Impossible rencontre qui trouve ses origines dans un catalogue de doléances qui évoque : le besoin de suprématie des hommes, la carrière professionnelle qu’il faut assurer, les mariages ennuyeux, les troubles existentiels, la drogue pour tenir et surtout ces hommes qui ont désormais peur de ces femmes émancipées qui empiètent sur leur territoire.

Ce livre d’introspection qui comporte des passages très littéraires, des analyses fines sur les relations entre les hommes et les femmes, m’a cependant laissé comme un goût de littérature « people », comme une odeur que dégagent ces « romans à l’eau de rose ». La fin est vite éventée malgré le longueur du texte qui ne fait que répéter à chaque fois qu’il est impossible de vivre avec les hommes maintenant mais qu’il faut tout même bien en avoir un, au moins pour ses vieux jours. C’est le grand drame de ces femmes qui culpabilisent d’avoir céder aux appels de la chair et qui culpabilisent aussi d’avoir su résister à cette tentation. « Le grand fiasco d’aujourd’hui, c’est l’amour. » L’amour qu’il faut refuser car il mène dans l’impasse de la souffrance mais refuser l’amour c’est déjà souffrir de ne pas aimer.

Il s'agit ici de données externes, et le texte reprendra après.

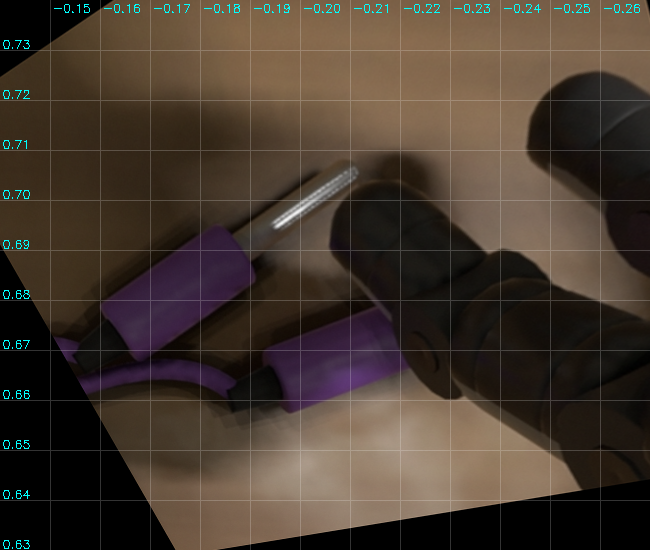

Et comme souvent dans ces histoires d’amour, l’auteur nous enferme dans le débat habituel entre la passion à laquelle il faudrait succomber et la raison qui conseille de rester prudent pour éviter les déboires. Floreana mettra longtemps, trop longtemps à mon avis, pour choisir la bonne solution, on savait depuis aussi longtemps laquelle elle choisirait car « les dieux de la lascivité ont été convoqués. » Et Floreana, pas plus que Marcela, nous fera oublier l’excellent « Décamaron des femmes » de Julia Voznesenskaya qui m’est revenu en mémoire à l’occasion de cette lecture.